Over the past year, Sinyangwe and a team of volunteers have launched other sites. CheckThePolice.org is a still-developing registry of police union contracts, in effort to examine how police departments investigate themselves and hold their officers accountable. There’s also ProtesterProgress.org, which details the movement’s gains and victories, in terms of public opinion polls, legislation, and other wins.
And there certainly have been victories.
Sinyangwe, McKesson, and Gormon all say that people are much more politically engaged and aware, both in the St. Louis area and across the nation.
“There’s a new political community,” McKesson said. “People came together…a new community was born, with all the joy and drama of a family. That is a seemingly simple thing, but powerful.”
In Ferguson and other places, voter turnout and informed civic participation is up. The Justice Department has issued two reports on the area’s systematic racism, discrimination, and civil rights violations. And several states have passed laws addressing police conduct and accountability.
But much has remained the same. McKesson said the Ferguson Police Department has gotten worse. Gormon adds that most of the officials involved in allowing Darren Wilson to evade justice are still in place. And although police killings have declined since the movement began, police have killed 320 Black people over the past year; of the unarmed Black people killed in 2014, six were younger than 18 years old.
Over the weekend, many cities remembered Michael Brown with ceremonies, rallies, activism, religious services, and community service.
“A year isn’t enough time – we’re still in the throes of it. With everything that we’re dealing with…all the Black people that have died in police custody, recently – it’s just a lot,” Gormon said. “The trauma has not stopped. It’s weird how it just feels like one long day.”
Those on the ground have an eye toward the future.
Sinyangwe wants to create a database that analyzes police departments’ policies and procedures against their homicide rates to see what the best department policies are in preventing police violence.
“And developing a misconduct database of police officers would be huge, because again with these union contracts, a lot of times the records are expunged after a certain time,” he added. “A lot of these officers have committed the same sorts of brutality in the past, but they’re not being held accountable for that [and] they’re being rehired.”
McKesson believes that the next step is figuring out how to use new tools and collective voice to end police violence.

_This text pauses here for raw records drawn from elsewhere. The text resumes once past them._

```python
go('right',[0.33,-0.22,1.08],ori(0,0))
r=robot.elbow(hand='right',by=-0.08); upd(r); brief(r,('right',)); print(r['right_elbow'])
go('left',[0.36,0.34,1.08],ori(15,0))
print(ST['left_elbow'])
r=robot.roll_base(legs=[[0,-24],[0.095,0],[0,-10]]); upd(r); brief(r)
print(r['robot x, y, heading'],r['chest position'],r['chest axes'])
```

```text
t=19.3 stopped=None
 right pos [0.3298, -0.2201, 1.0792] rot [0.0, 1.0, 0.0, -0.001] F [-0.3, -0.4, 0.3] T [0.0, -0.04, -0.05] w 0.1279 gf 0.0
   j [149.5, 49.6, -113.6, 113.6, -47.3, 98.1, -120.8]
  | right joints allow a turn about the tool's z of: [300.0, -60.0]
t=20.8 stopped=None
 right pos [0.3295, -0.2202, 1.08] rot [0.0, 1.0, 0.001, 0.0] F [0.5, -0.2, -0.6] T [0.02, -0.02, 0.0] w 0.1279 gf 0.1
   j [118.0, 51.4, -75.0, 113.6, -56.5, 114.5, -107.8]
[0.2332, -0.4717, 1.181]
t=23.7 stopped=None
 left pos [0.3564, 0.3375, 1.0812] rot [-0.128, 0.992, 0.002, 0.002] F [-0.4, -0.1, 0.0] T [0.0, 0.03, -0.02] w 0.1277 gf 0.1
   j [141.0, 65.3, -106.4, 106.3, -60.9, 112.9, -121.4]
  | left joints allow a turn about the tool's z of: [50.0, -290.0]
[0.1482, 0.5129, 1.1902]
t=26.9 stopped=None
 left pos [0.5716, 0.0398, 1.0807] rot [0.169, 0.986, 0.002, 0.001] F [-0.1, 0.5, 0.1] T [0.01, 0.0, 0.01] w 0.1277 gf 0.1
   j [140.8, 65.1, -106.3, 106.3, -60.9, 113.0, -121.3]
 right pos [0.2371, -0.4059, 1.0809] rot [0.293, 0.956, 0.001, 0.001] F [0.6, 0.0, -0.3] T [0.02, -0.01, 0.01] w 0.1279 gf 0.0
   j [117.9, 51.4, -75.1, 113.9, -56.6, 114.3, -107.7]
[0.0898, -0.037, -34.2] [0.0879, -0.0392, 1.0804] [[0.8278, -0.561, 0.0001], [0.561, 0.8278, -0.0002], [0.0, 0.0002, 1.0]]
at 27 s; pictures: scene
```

“We are all close to trauma in Blackness – in many ways we’re all on the frontline,” he said, giving thanks for his friends and stating that all Black people should practice self-care, regardless of their level of activism.
“I believe that we will win. I don’t know what that looks like. I want to believe that the police may look back, and might reflect on their role, but I have no indication that that will happen. I am tired, but not weary. The same spirit that began this movement in August and sustains it is the same spirit that I know will be pivotal to us.”